America’s disastrous non-proliferation policy
America’s disastrous non-proliferation policy
Steve Gilman OPINION 2:42 p.m. EDT April 24, 2015
Later this month, the nation states who are party to the Nuclear Non-Proliferation Treaty (NPT) will gather at the United Nations and begin their five-year review conference to assess whether the treaty is meeting its goals. The United States has long viewed this treaty as a key component of stopping the spread of nuclear weapons to other countries. This treaty was adopted 45 years ago in the late 1960s.
Now the U.S. government is openly worried that the NPT could fall apart, and it has reason to worry. While the NPT sought to keep states which did not have nuclear weapons from acquiring them, it also required, under Article VI of the treaty, that the states which did have nuclear weapons conduct good faith negotiations to eliminate their existing nuclear arsenals. There is a growing consensus around the world that the nuclear weapons states have not met their obligations under Article VI and do not have any plans to do so.
Indeed, all of the nuclear weapons states have ambitious plans to upgrade and modernize their nuclear forces. Here in the U.S., the administration has put forth a modernization plan that will cost more than $1 trillion over the next 30 years.
The message to the rest of the world is clear. While President Obama claims that he seeks the security of a world free of nuclear weapons, he actually thinks it is worth spending a trillion dollars to hold on to them. If the U.S., which has the strongest conventional military in the world, wants nuclear weapons, shouldn’t everyone else want them too?
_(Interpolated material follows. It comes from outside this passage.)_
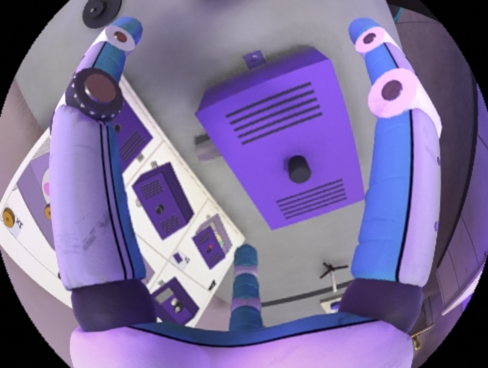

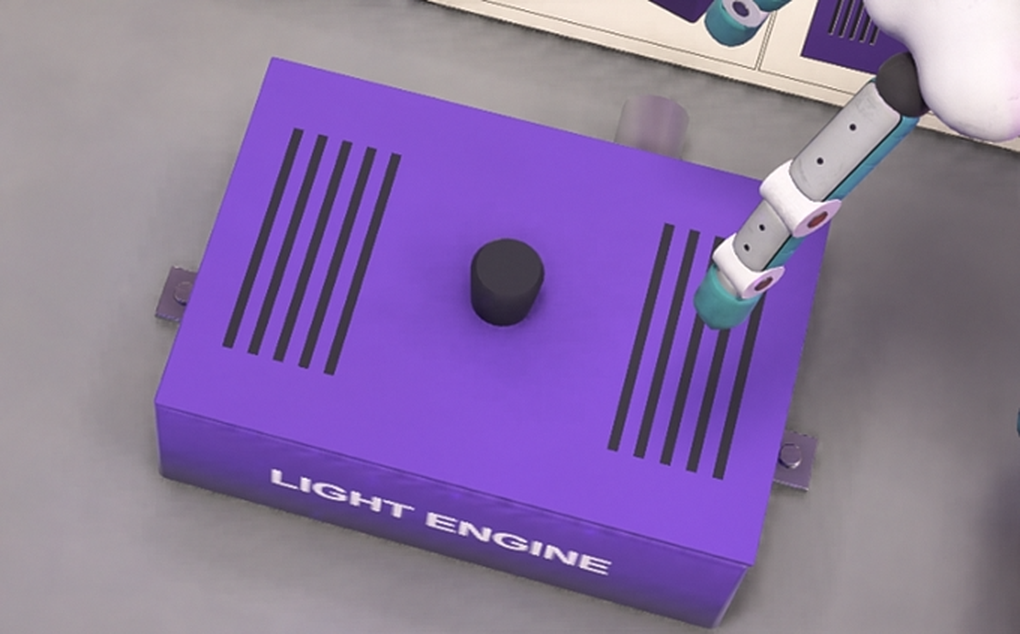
Fortunately, the rest of the world has shown rather remarkable restraint. Over the last 2 years, non-nuclear weapons states have gathered at three international conferences to discuss what will actually happen to the world if nuclear weapons are used and to discuss how to get the states which do have nuclear weapons to take their obligations under the NPT seriously. The most recent conference, in Vienna last December, attracted representatives of 158 countries. They heard reports from scientists and medical doctors detailing the existential threat to human survival posed by the 16,000 nuclear weapons in the world today. They heard new data showing that even a limited nuclear war between India and Pakistan would cause global climate disruption, cut food production worldwide and put more than 2 billion people at risk of starvation. They heard the Red Cross assessment that there would be very little that anyone could do if there were even a single nuclear explosion in a populated area, and no effective response at all to a nuclear war. International law has banned land mines and cluster bombs, chemical and biological weapons, but not nuclear weapons, the most dangerous of all.
Faced with the failure of the nuclear weapons states to meet their obligations under the NPT, the rest of the world can abandon the treaty and begin to develop nuclear weapons. Or they can join in a new effort to enforce the NPT. They can begin the good faith negotiations to ban and eliminate nuclear weapons that the treaty demands. The U.S. should embrace this effort. It should recognize that the world will not indefinitely tolerate a system where some countries get
to have nuclear weapons and others don’t. Possessing nuclear weapons may let us bully the rest of the world in the short run, but it fundamentally undermines our security and will lead to a world with many nuclear powers. The data on limited nuclear war show that even the “successful” use of our nuclear weapons against an adversary abroad will cause catastrophic climate disruption that will devastate our own country. We need to understand that these weapons are suicide bombs, and we who possess them have become a nation of suicide bombers.
Gilman is on the national board of directors of Physicians for Social Responsibility. He also serves on the Western North Carolina PSR chapter’s executive committee with Terry Clark (chapter chair) and Lew Patrie (prior chapter chair). He has presented the “Humanitarian Consequences of Nuclear War” to several organizations in N.C. over the last 12 months and will be presenting it at MAHEC on April 28.